Impact: Research would accelerate the science around CGM - diabetic tracking - which may open doors to a cure in the future (diabetes with no medical cure yet). We will act as the established community’s open source for people trying to gather this data, hoping to be the beacon of light they needed to implement their solution in different contexts using our workaround. From the patient’s POV, we would also be saving them from the long-term mechanical damage endured by constant needle pricks.
Feasibility & financials: Baseline had hospitals like IKEM resort to manual reading via glucometer and handwritten, inputted data - eating up the nurses’ time that could have been used for higher yield tasks - something a system could automatically do. Our solution would save 11.6 hours of labour a day, quantified in € terms gives an estimated saving of €120 per nurse at €10/hour, per day from time wasted on manual glucometer readings alone; calculated with 6x readings a day per patient, with 29 patients in the ward.
What you have built at the hackathon - text explanation + code (e.g. GitHub link): We built a service that collects metrics from each configured Dexcom sensor every 5 seconds and records the measurements in a database. For the benefit of the community, we have decided to open-source this code. The codebase can be found here -> github.com/roshaan/glucose-tracker We also built the front-end application that will utilize the database to which the scraper sends data by developing domain knowledge of what will be an intuitive workflow for nurses and doctors to operate on a ward.

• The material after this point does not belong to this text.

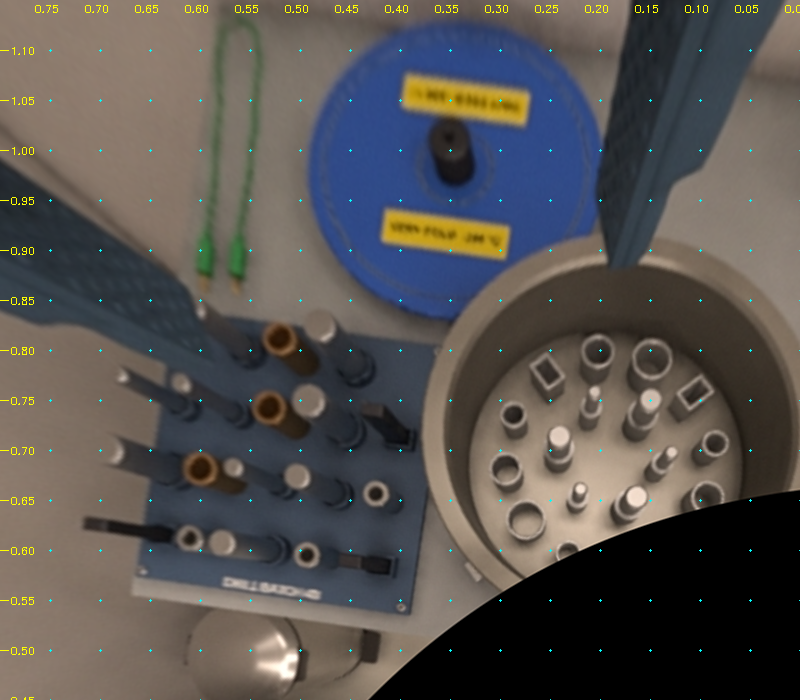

What you had before the hackathon, please mention open source as well: Before the hackathon, we looked at open-source repositories including Nighscout repositories. After trying out the current solutions, we identified and realized how all of these solutions are created to monitor a single sensor and not a fleet of sensors that hospitals could utilize effectively. So, we reverse-engineered how Nightscout retrieves data in real time and created a service that lets us scrape data from multiple sensors and give us a good data model to manage such a system in a ward.
What comes next and what you wish to achieve: This solution is sensor agnostic meaning that the hospital can configure multiple sensors (different versions or different brands) and have all of this data available in a single place to monitor and use for data analysis purposes. We would also like to show that alerts are easily configurable with this approach. Also, we would like to replace the phones with a hardware device that collects the measurements from the transmitter and allows our scraper to collect that information.